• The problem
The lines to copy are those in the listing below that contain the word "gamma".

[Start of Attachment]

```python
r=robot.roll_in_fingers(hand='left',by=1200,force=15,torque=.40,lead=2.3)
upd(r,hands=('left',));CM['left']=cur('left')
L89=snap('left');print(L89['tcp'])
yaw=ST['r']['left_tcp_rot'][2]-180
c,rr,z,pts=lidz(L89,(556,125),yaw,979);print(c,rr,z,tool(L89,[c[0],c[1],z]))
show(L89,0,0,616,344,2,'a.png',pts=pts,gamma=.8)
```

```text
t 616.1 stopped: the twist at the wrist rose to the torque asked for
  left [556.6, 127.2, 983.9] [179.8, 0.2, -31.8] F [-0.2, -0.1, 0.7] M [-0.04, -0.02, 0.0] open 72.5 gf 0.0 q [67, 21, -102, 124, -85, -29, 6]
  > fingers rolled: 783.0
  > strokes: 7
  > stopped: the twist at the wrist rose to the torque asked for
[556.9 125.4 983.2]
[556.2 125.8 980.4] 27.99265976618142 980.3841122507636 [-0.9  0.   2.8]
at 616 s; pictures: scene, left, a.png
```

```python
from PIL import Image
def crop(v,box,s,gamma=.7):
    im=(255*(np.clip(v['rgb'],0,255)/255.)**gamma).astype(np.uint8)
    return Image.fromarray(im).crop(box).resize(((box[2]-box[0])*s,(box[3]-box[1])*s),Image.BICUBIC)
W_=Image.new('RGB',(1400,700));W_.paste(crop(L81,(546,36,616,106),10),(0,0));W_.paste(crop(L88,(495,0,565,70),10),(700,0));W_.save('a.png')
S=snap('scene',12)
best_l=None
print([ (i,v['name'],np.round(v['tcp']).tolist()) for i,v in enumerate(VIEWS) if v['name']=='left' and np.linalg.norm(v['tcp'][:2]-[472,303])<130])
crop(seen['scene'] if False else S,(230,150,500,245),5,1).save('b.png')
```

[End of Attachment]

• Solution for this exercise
show(L89,0,0,616,344,2,'a.png',pts=pts,gamma=.8)
def crop(v,box,s,gamma=.7):
    im=(255*(np.clip(v['rgb'],0,255)/255.)**gamma).astype(np.uint8)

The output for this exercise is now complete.